We pull into Clermont at about 6PM. Clermont is an old farming and cattle center for this region. But since coal has become big business, the mining industry dominates. The town still touts its farming and cattle heritage but most of the businesses, vehicles and company signage (Rio Tinto, et al) point to the 800 pound gorilla in the room, the mining industry.
Some time back, we had seen a huge tailing field, a veritable mountain of overburden stretching for over a mile and running along the road, a couple mile long conveyor. We couldn’t see it but we could just imagine the size of the open pit coal mine on the other side of the overburden mountain. And that was just one of the mines operating in the area.
Not only is coal the major fuel used in the production of energy (remember that when an Aussie starts talking about greenhouse effect and CO2 gas emissions), it is also a huge exporter of coal to China, the other greenhouse effect denier in this hemisphere. The cheap coal produces cheap electricity and that hurts the adoption of solar powered electricity production in a country with large areas that are very favorable to the use of photovoltaics.
Of course, the battle is between money and the environment and, not unexpectedly, money is winning. The export of coal and other minerals generates huge foreign reserves and is the driving force behind the booming Aussie economy.
The economic slow down in China may have the financial and government quarters wringing their hands and worrying that the sky may be falling but there is no evidence of that in the economy that we’ve seen.
Things are booming, including inflation. The world-wide inflation standard, the cost of 2 cases of beer, has hit a new all time high here in Oz: AUD100 (about $112) for 2 cases of mediocre beer.
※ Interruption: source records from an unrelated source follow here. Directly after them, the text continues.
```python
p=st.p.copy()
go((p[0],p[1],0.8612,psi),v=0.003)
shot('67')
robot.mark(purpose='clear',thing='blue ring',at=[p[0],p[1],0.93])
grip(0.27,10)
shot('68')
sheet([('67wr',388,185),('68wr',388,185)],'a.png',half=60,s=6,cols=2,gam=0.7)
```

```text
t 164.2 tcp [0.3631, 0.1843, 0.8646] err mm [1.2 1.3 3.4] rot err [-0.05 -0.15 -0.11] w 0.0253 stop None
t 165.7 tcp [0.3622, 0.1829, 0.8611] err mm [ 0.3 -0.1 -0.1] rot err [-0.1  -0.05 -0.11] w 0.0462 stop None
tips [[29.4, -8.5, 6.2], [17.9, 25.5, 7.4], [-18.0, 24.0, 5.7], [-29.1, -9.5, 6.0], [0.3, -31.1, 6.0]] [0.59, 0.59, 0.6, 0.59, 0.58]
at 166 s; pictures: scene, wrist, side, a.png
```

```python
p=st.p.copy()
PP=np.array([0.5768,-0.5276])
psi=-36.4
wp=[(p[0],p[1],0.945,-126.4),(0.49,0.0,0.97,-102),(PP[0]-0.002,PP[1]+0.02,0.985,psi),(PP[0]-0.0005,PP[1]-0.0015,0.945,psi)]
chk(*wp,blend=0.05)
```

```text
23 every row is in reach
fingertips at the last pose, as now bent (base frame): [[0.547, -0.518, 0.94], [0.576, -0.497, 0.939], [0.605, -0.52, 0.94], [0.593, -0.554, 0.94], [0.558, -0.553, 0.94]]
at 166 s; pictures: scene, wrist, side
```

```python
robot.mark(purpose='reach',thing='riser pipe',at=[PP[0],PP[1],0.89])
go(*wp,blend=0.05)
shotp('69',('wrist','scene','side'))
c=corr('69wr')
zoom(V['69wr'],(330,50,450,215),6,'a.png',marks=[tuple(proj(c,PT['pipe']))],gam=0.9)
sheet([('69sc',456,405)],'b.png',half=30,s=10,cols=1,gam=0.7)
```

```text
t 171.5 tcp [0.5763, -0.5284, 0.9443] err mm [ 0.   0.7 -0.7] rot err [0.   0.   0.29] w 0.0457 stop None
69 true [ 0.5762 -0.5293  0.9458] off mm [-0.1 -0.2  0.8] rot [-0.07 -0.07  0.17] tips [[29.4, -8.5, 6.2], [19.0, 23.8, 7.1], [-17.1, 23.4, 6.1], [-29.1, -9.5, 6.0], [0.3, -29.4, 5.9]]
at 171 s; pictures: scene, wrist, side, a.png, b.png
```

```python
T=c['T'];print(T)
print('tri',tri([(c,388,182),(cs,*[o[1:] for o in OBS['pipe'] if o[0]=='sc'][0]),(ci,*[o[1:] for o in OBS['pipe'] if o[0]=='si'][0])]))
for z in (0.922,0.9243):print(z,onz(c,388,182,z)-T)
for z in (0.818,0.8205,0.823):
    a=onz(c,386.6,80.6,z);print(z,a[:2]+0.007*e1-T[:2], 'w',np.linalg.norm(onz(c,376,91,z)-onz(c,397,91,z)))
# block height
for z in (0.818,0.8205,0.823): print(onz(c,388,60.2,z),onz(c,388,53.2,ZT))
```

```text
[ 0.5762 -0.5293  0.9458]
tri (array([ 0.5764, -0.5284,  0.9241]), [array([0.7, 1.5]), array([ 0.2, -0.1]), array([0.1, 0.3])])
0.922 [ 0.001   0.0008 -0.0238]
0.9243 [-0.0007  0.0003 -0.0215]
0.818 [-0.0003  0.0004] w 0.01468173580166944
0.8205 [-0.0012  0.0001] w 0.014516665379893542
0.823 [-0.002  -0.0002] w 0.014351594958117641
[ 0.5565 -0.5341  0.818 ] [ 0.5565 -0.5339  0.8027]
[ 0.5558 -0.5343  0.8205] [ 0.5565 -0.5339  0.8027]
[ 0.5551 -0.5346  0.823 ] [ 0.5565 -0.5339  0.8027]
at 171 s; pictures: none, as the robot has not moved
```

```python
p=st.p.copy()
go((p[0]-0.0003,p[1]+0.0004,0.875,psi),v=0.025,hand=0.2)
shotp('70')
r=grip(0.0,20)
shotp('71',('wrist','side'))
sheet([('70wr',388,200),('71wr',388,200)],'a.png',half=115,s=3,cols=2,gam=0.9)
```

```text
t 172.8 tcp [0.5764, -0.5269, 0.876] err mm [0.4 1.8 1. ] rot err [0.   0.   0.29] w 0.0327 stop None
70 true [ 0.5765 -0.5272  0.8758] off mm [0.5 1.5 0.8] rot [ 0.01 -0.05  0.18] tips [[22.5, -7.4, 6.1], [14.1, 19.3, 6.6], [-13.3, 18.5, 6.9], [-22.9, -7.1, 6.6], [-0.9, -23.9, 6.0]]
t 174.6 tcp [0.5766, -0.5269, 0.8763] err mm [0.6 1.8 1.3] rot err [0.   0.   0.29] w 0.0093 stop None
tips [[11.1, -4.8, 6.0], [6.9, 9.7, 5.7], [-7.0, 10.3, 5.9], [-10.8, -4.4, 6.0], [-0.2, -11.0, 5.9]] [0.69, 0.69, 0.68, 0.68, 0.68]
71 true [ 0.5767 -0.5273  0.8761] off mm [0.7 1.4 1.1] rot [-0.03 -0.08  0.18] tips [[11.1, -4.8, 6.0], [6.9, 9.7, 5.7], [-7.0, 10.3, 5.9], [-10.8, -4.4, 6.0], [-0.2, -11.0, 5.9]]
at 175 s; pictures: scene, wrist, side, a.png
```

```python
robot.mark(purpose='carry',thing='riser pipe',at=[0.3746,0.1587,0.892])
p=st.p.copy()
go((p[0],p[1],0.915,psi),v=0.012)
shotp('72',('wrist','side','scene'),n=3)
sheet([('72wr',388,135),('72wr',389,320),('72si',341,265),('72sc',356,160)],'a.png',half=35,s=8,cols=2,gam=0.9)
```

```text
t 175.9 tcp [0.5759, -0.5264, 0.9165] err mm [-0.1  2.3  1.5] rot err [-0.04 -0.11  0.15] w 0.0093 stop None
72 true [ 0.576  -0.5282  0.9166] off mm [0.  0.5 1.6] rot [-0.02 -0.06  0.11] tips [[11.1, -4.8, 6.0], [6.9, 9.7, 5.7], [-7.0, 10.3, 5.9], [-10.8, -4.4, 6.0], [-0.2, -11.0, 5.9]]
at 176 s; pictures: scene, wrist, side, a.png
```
I’ll probably do a rant on the state of Australian beer, disappointing for a country that drinks beer with almost a religious fervor.
We finally, find a hotel for the night. The Commercial Hotel, an old but very charming all wood building built around the beginning of the 1900’s. It was originally built down in the flats along the almost non-existent river that was once the location of the town proper. In 1912 a great flood destroyed the town but not the hotel. It was transported to it’s current location intact and has been operating continuously every since.
We get our rooms (only single available) and they both open out on to a huge 2nd floor veranda. Pull up a table and open a bottle of so-so cabernet merlot blended wine. There’s a good breeze blowing and the temperature has dropped significantly. And, with the cloud shield from the cyclone just starting to cover the area, the sunset is spectacular.
We have a good dinner and then back to our rooms. There’s a good Internet connection so I upload some pictures and blog posts. Then some Aussie Open tennis on the telly. Wake up to turn off the telly. Give up for the night.